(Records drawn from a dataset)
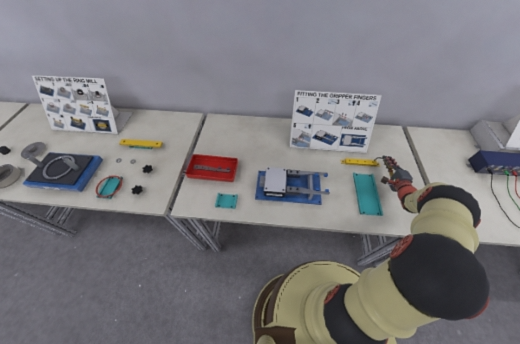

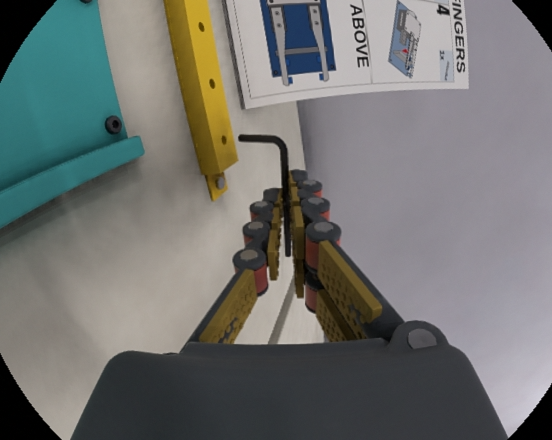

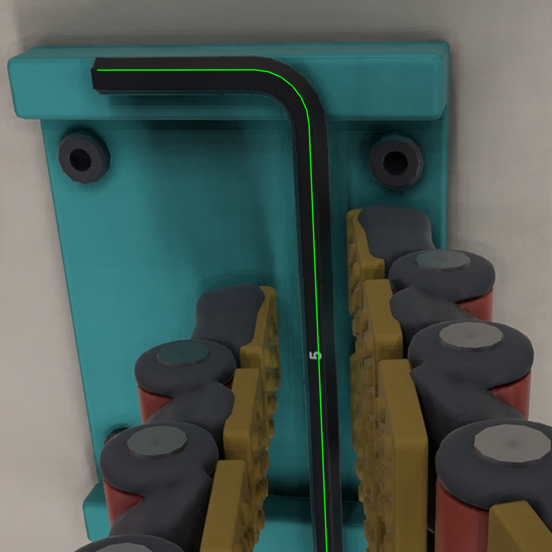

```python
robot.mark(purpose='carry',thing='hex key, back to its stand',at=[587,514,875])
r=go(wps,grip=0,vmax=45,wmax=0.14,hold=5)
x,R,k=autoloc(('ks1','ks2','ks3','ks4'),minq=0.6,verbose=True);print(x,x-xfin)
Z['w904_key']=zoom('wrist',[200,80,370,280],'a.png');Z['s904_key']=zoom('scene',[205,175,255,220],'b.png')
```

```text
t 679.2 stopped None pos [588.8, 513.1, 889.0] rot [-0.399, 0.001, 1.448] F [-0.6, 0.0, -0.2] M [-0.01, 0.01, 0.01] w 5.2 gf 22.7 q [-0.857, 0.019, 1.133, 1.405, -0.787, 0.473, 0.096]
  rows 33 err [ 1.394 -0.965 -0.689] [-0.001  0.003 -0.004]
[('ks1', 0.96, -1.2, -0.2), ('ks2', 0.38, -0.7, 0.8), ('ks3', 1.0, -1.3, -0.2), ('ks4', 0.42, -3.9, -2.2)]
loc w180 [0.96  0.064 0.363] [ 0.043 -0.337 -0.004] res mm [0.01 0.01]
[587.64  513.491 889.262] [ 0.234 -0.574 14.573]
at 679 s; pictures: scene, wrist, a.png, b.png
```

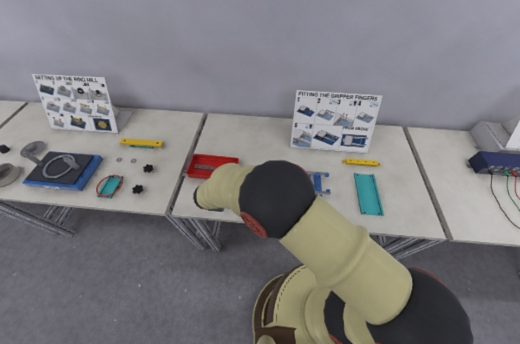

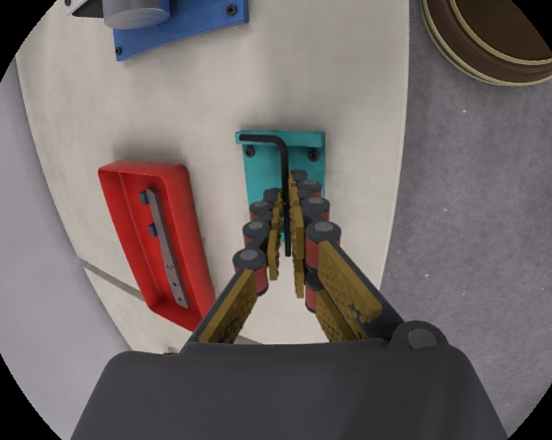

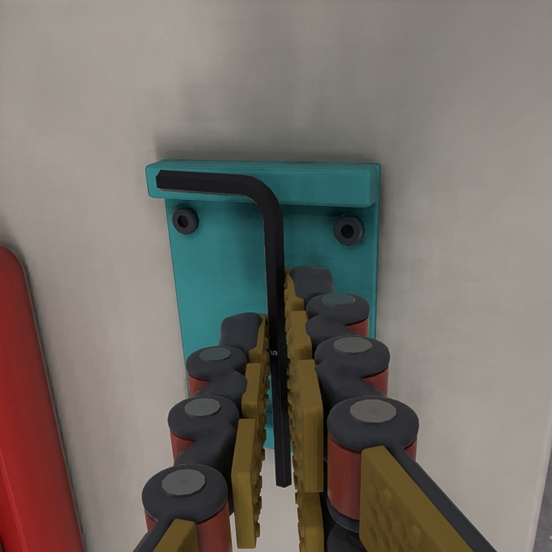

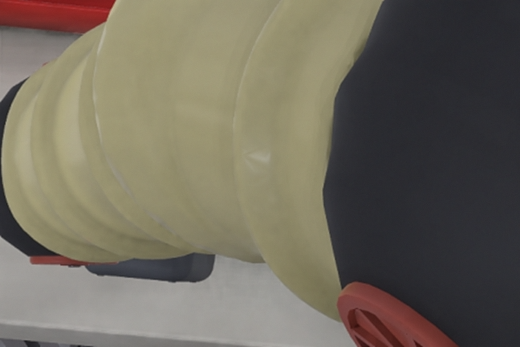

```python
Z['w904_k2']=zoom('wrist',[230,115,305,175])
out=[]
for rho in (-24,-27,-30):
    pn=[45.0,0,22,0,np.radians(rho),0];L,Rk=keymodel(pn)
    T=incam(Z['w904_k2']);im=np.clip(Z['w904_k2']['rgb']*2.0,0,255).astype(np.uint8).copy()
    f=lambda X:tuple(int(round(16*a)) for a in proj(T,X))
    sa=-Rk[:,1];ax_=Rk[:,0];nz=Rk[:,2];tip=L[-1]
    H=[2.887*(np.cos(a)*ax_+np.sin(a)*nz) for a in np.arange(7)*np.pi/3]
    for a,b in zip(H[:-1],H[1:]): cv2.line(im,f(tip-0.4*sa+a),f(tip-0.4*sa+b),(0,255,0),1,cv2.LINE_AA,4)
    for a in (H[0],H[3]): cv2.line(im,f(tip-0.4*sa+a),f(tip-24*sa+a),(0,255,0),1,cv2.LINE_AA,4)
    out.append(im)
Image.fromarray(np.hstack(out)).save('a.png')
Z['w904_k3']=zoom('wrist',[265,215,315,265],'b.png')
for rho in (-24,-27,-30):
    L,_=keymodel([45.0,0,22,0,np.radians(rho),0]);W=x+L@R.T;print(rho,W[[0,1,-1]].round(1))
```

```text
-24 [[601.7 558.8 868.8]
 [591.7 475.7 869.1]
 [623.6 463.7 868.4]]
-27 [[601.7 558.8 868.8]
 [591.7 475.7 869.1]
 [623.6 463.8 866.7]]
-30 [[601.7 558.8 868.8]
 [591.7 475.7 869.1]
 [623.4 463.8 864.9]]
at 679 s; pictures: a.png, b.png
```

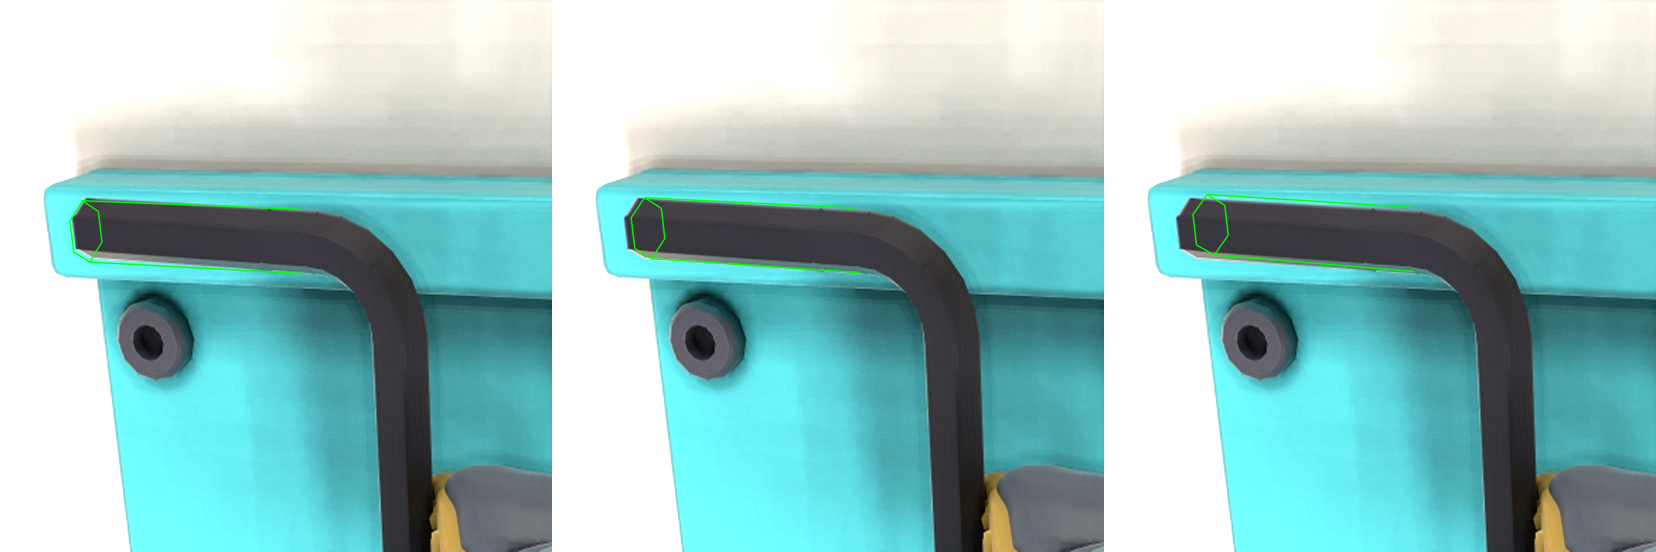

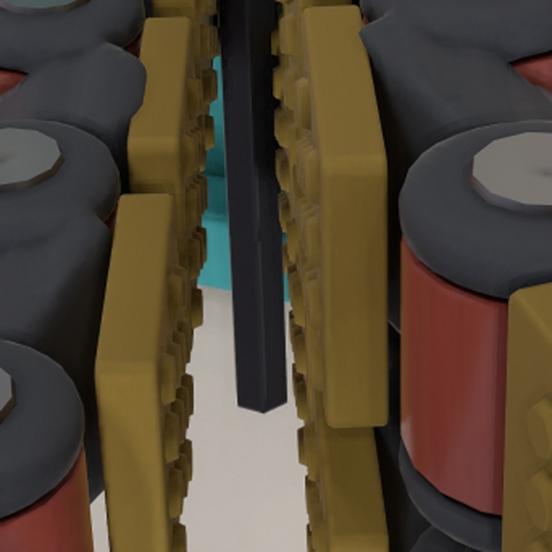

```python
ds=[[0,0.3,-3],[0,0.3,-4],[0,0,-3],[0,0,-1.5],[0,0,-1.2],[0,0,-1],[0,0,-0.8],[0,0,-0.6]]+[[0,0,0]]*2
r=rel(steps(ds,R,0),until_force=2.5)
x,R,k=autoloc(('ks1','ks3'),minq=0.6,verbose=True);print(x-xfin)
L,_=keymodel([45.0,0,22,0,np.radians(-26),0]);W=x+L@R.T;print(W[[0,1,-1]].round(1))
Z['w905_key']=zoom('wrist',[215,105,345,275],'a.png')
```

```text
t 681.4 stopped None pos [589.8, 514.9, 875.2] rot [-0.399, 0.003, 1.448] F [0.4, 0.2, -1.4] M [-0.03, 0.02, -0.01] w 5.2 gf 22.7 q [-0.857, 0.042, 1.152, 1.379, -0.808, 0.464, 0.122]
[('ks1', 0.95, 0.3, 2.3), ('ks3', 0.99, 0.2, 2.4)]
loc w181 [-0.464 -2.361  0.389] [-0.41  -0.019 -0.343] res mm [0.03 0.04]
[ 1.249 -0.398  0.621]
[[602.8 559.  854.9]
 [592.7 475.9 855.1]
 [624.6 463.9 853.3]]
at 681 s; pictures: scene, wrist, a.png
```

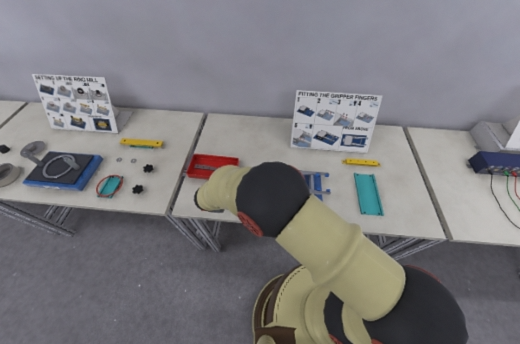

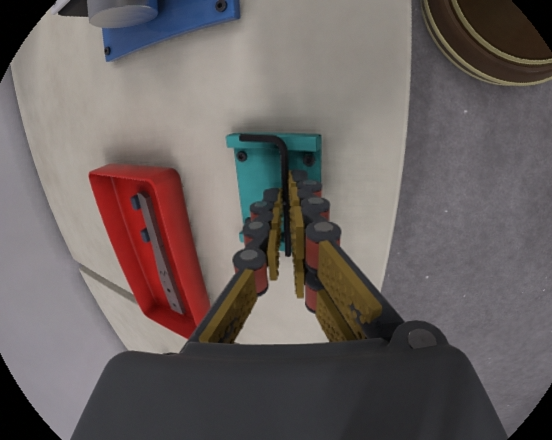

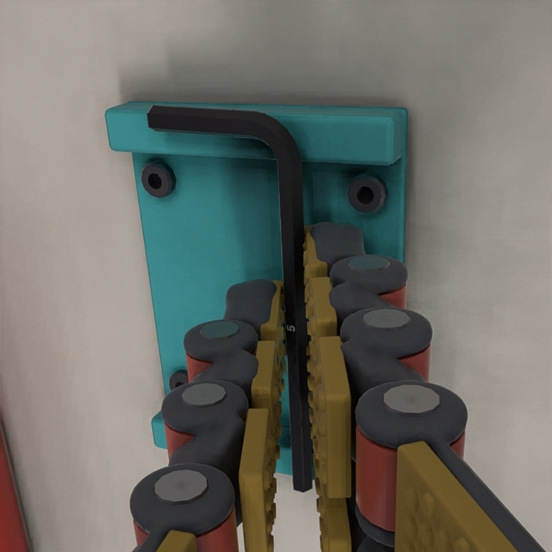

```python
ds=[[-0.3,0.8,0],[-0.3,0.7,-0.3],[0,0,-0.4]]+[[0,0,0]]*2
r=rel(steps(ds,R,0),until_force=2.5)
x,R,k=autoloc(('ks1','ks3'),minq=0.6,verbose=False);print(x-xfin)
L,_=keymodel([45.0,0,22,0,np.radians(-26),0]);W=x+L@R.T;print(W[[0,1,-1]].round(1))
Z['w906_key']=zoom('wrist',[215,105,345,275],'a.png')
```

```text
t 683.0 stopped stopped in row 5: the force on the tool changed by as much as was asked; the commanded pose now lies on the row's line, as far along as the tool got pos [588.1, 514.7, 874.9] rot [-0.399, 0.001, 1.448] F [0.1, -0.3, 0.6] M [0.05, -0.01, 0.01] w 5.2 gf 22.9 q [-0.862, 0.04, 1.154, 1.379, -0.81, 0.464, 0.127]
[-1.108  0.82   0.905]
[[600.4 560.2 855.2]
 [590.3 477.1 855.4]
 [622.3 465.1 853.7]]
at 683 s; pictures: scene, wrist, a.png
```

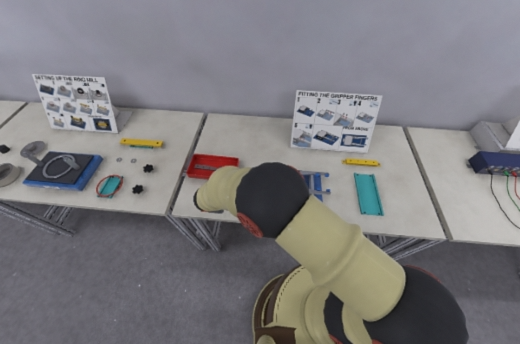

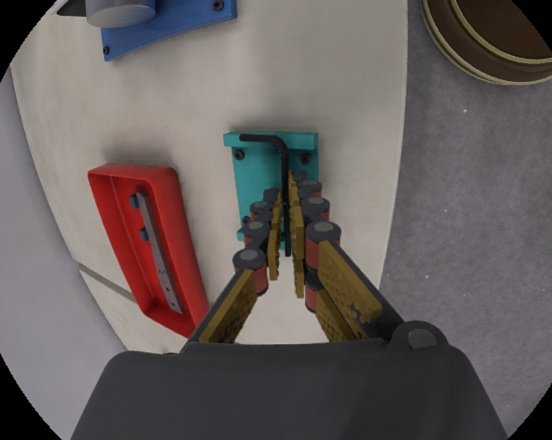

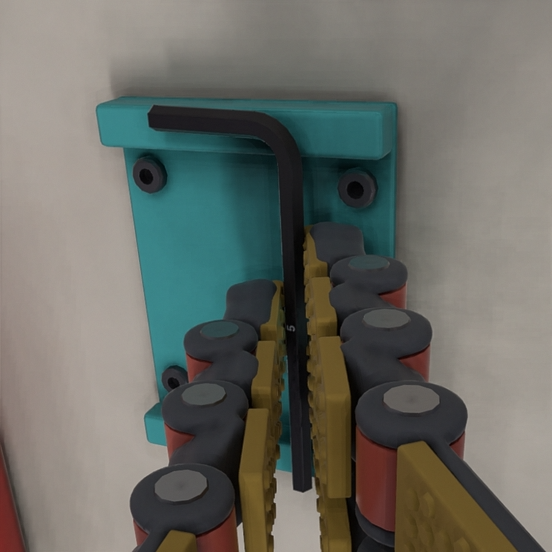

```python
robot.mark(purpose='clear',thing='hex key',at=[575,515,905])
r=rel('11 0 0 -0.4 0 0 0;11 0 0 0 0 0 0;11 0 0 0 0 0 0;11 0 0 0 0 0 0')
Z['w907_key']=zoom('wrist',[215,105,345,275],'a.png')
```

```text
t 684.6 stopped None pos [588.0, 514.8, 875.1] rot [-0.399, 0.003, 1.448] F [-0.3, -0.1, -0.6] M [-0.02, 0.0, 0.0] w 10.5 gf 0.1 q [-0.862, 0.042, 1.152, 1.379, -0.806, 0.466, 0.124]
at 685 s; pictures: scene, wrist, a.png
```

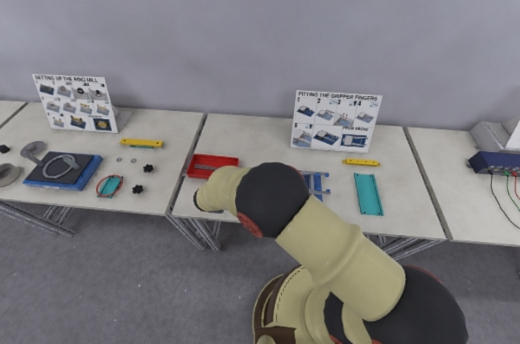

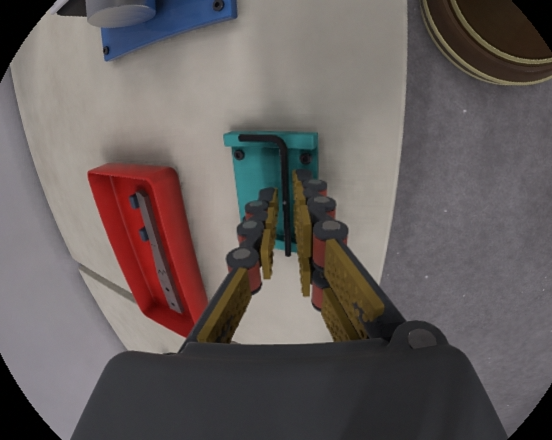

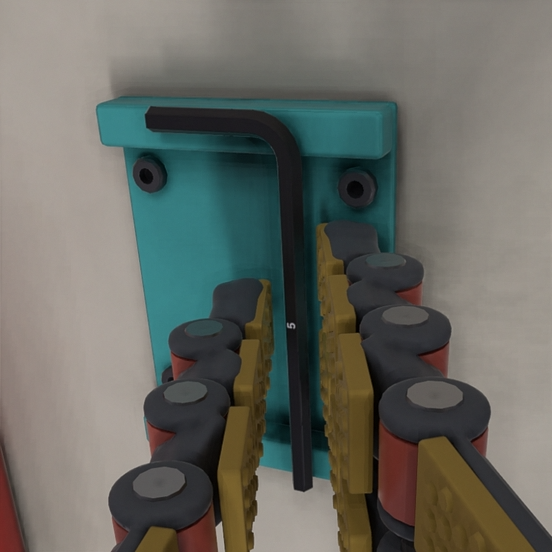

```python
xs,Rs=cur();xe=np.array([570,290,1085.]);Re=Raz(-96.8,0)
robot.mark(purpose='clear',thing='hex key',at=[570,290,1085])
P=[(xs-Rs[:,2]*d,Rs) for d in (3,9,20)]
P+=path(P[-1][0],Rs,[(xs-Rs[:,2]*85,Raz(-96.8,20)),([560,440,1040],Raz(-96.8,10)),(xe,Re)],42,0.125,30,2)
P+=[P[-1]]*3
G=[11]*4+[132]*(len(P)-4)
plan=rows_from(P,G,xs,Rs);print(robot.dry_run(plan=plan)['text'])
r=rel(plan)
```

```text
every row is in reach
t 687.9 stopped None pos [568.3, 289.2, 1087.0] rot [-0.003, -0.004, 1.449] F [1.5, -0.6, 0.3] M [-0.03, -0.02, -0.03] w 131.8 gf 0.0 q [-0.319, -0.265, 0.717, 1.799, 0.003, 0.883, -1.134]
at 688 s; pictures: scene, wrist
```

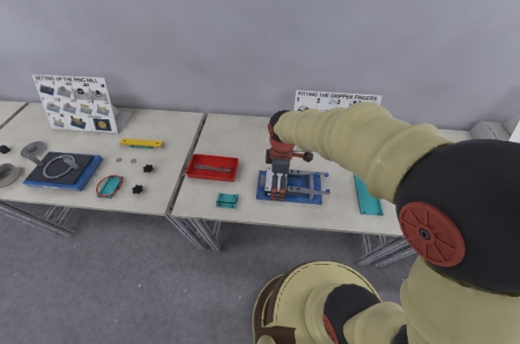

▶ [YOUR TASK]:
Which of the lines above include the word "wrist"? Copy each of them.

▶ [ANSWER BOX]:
Z['w904_key']=zoom('wrist',[200,80,370,280],'a.png');Z['s904_key']=zoom('scene',[205,175,255,220],'b.png')
at 679 s; pictures: scene, wrist, a.png, b.png
Z['w904_k2']=zoom('wrist',[230,115,305,175])
Z['w904_k3']=zoom('wrist',[265,215,315,265],'b.png')
Z['w905_key']=zoom('wrist',[215,105,345,275],'a.png')
at 681 s; pictures: scene, wrist, a.png
Z['w906_key']=zoom('wrist',[215,105,345,275],'a.png')
at 683 s; pictures: scene, wrist, a.png
Z['w907_key']=zoom('wrist',[215,105,345,275],'a.png')
at 685 s; pictures: scene, wrist, a.png
at 688 s; pictures: scene, wrist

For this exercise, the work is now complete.